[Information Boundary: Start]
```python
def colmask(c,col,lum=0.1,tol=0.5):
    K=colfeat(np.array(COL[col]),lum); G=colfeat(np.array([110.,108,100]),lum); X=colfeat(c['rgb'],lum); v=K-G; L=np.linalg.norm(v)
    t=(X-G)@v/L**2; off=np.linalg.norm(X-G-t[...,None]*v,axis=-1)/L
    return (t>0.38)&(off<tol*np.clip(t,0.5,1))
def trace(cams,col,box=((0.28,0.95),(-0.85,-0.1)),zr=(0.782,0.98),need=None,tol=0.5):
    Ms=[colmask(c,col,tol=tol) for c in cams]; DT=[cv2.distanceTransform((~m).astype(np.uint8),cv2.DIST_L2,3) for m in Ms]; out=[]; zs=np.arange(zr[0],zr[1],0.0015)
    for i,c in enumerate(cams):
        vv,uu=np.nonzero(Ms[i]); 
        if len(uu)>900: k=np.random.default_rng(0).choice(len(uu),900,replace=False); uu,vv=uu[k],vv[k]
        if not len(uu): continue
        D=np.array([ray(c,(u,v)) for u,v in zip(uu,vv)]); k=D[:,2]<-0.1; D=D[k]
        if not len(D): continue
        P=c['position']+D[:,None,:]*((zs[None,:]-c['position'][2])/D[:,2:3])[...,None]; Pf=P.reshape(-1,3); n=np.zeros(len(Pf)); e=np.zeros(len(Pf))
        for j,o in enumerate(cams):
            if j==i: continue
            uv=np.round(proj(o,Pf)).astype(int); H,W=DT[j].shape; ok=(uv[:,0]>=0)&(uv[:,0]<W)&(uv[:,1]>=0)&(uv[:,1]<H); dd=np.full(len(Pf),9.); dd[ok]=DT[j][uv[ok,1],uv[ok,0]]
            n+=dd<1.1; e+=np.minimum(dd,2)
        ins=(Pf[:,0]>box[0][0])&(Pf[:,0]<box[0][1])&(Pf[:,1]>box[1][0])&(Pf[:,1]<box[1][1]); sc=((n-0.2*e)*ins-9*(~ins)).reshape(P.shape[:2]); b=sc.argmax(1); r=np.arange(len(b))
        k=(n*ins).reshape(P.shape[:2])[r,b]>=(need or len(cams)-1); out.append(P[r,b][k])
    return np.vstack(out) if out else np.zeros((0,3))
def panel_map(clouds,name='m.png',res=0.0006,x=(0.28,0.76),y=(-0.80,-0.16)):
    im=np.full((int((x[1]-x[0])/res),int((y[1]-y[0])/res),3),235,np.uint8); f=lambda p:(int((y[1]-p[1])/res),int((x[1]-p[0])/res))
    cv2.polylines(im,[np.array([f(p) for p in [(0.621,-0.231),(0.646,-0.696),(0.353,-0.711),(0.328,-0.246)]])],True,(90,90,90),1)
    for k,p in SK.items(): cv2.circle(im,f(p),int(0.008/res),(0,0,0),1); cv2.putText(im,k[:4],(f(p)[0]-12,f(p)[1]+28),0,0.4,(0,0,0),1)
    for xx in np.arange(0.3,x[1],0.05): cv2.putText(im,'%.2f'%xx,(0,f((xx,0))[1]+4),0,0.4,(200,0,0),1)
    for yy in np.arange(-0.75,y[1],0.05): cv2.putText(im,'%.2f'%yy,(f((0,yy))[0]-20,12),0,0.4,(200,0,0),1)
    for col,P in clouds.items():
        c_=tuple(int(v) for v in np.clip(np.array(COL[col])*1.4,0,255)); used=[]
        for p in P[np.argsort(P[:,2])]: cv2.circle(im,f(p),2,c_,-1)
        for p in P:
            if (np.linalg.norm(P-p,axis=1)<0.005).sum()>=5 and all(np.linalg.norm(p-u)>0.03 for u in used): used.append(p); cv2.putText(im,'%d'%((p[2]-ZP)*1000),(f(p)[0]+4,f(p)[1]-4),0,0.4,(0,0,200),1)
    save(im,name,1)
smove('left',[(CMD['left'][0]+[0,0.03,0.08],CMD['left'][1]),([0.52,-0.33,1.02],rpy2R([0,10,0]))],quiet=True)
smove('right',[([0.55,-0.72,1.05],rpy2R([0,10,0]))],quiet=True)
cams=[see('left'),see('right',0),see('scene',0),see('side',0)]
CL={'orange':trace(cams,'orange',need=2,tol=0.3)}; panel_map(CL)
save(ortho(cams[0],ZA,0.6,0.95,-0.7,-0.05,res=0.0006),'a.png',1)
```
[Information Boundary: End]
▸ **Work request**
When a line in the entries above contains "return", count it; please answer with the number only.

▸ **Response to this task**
2